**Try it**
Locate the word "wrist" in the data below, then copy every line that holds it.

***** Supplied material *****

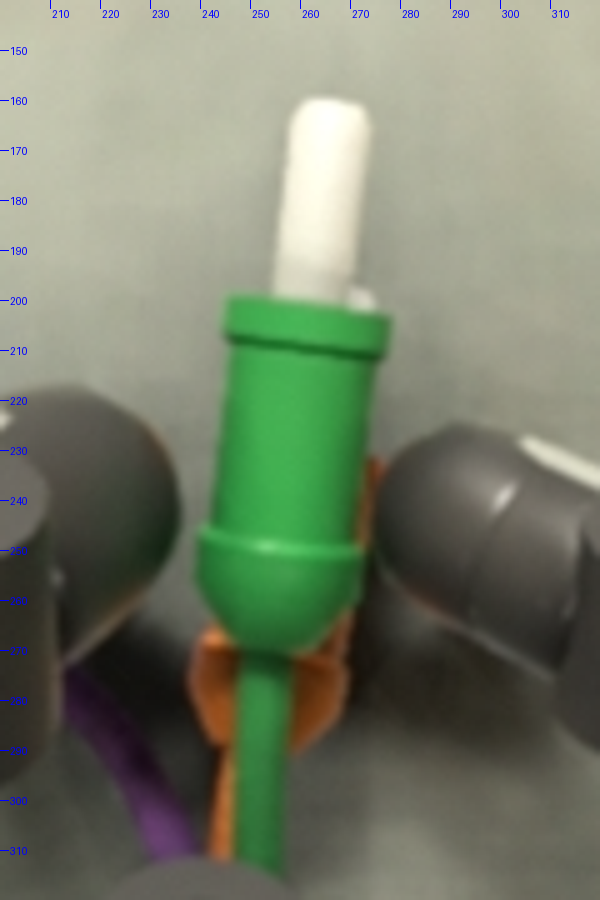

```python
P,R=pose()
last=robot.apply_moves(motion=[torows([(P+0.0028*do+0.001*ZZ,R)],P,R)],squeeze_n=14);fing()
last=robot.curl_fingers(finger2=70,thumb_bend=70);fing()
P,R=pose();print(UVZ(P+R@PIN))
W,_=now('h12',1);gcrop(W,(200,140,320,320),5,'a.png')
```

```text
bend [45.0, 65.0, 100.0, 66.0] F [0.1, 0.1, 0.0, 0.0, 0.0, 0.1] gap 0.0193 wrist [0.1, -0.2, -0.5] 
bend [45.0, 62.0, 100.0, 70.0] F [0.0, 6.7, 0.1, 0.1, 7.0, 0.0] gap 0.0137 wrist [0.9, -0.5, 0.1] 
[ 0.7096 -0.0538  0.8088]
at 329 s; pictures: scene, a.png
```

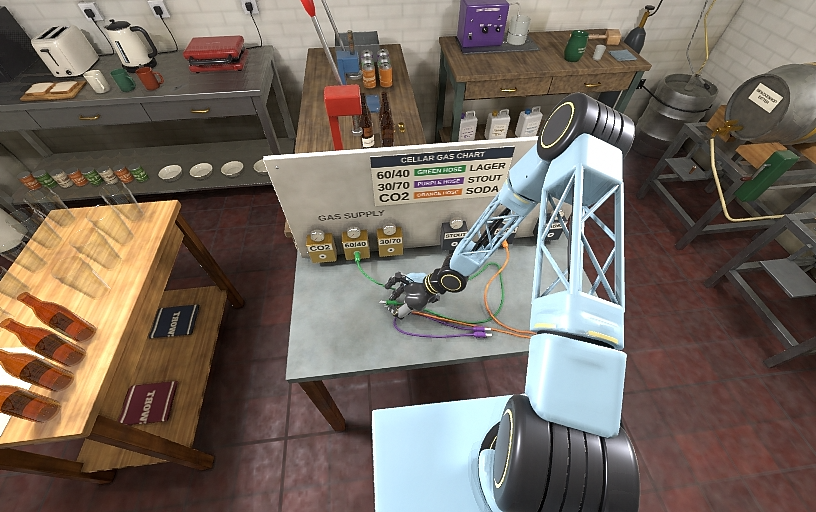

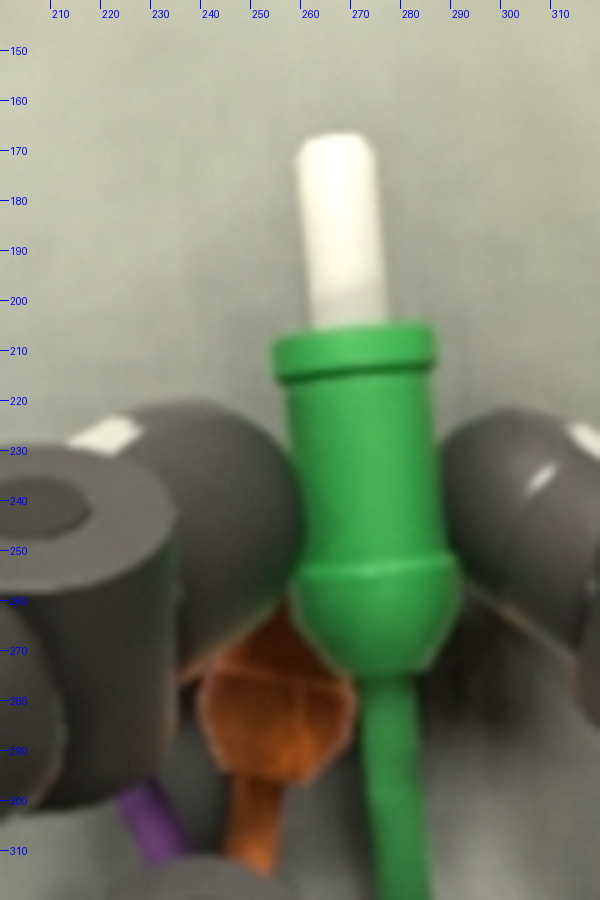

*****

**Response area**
bend [45.0, 65.0, 100.0, 66.0] F [0.1, 0.1, 0.0, 0.0, 0.0, 0.1] gap 0.0193 wrist [0.1, -0.2, -0.5] 
bend [45.0, 62.0, 100.0, 70.0] F [0.0, 6.7, 0.1, 0.1, 7.0, 0.0] gap 0.0137 wrist [0.9, -0.5, 0.1] 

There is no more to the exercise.